Gelert wrote:When I lost weight, people suddenly seemed to say, hey, you're OK, you're looking well, fit, whatever. They had time for me. I was acceptable. It was only then I realised the default of mild contempt those people had probably viewed me with previously. Same me. Different waist size. Completely different attitude. I've pleaded this before to Gym Queens in general - it's a statement of the department of the bleedin' obvious. Every time you write off someone as a fat knacker, they get written off as a fat knacker. So don't.
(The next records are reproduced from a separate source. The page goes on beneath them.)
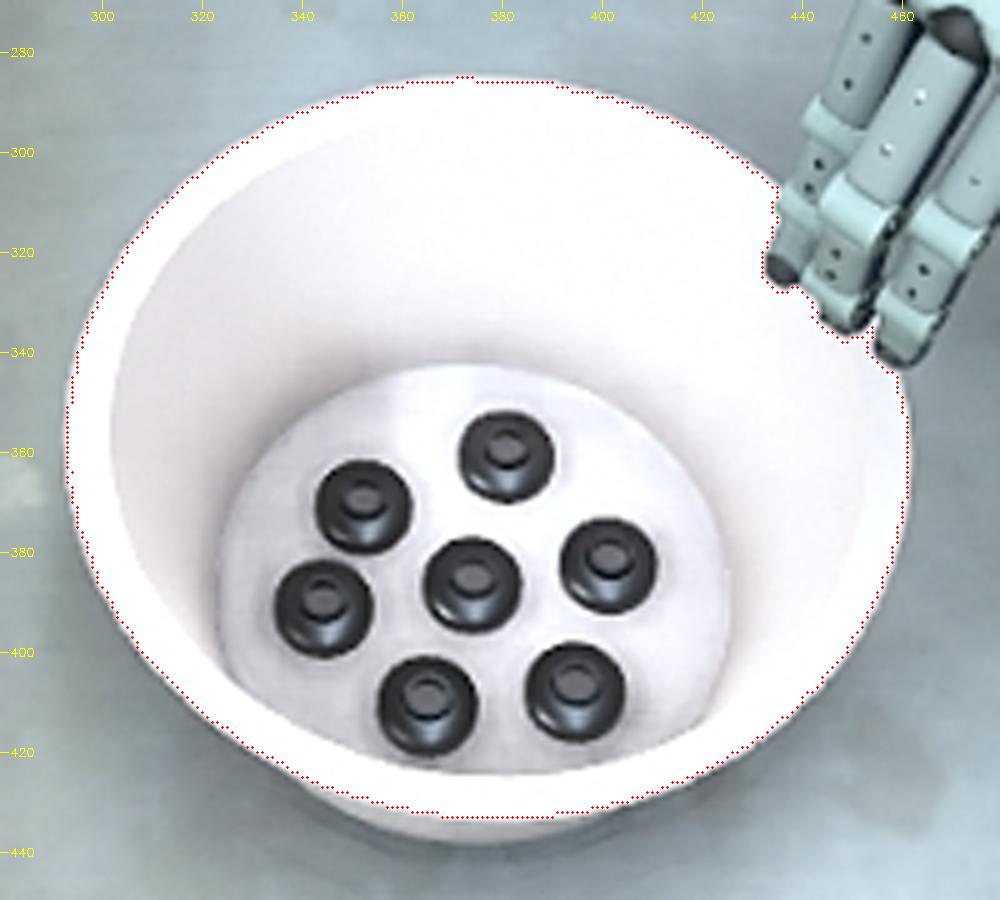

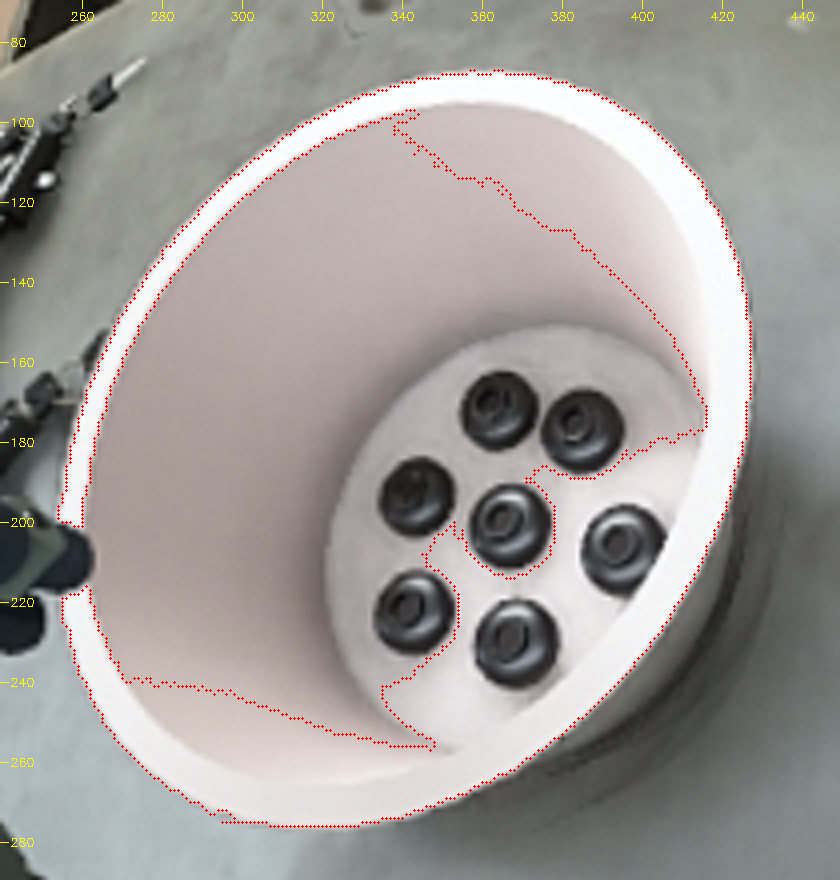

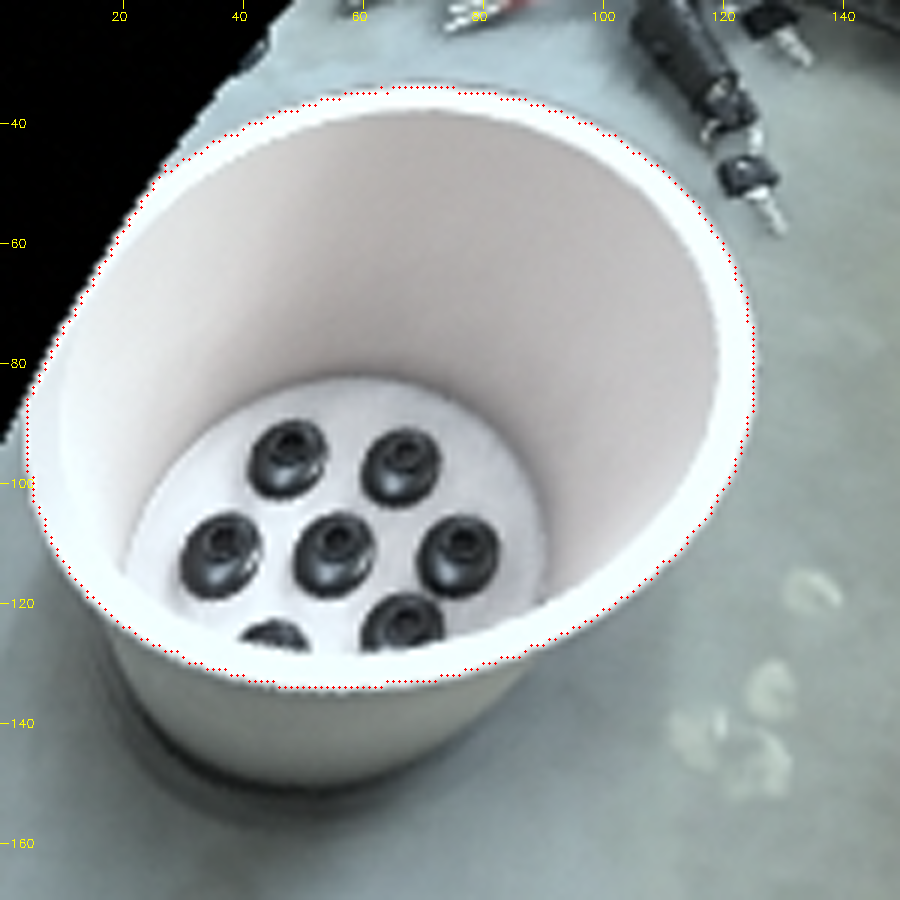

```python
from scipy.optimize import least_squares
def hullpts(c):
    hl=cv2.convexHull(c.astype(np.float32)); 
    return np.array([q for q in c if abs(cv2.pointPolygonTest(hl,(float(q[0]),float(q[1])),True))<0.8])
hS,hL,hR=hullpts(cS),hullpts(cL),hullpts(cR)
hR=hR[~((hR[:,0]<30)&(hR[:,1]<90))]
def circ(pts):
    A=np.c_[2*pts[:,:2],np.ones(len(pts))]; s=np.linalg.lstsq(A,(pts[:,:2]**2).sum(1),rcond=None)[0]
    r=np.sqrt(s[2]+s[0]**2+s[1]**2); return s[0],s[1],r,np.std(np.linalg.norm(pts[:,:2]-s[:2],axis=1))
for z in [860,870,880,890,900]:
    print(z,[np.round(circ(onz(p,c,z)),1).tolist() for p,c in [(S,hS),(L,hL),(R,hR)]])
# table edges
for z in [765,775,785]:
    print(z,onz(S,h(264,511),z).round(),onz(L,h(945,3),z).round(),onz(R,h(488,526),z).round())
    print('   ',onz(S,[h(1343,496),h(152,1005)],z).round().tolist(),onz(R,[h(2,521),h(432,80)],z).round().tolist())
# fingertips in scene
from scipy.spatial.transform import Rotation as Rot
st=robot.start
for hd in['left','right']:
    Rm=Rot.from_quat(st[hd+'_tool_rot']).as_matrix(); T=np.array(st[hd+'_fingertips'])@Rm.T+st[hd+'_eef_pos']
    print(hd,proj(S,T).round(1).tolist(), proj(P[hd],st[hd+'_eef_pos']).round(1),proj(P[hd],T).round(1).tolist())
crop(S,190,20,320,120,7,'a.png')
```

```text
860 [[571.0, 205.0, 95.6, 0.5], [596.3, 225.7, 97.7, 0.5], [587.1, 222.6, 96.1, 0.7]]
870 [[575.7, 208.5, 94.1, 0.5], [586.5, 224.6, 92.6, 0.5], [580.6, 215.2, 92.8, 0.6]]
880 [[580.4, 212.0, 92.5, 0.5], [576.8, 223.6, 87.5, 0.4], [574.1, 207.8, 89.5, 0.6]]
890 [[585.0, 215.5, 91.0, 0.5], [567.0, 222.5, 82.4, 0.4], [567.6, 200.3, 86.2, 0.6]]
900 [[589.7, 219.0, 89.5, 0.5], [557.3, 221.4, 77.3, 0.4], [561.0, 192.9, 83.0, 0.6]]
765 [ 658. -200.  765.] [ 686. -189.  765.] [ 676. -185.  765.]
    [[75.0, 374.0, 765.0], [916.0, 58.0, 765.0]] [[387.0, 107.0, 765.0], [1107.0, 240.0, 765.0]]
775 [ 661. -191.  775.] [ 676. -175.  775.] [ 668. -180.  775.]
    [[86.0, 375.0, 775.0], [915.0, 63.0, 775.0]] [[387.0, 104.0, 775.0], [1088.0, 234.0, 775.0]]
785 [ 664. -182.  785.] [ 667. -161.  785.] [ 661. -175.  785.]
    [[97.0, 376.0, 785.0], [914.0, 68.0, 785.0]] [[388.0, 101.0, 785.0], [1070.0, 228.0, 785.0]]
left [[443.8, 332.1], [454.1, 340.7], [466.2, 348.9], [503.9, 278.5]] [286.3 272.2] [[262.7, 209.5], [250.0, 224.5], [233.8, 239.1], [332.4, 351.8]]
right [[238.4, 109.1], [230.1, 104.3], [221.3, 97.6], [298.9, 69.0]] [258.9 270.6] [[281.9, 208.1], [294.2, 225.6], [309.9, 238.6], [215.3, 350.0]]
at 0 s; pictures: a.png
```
Interesting Gelert- I have been slowly losing weight for the past few years- not necessarily intentionally but a lot to do with being more active. funny how people who haven't seen you for a couple of years go 'oh you're looking GREAT! we should totally catch up sometime!'. and people presume that the fact that you look great is due to weight loss - 'have you lost weight? you look great!' then there are people, usually older relatives, who say things such as 'you're too skinny! what are you eating? you've lost too much weight.' there's a lot of stigma attached to weight, whether you are overweight, underweight or "normal" (whatever that is.)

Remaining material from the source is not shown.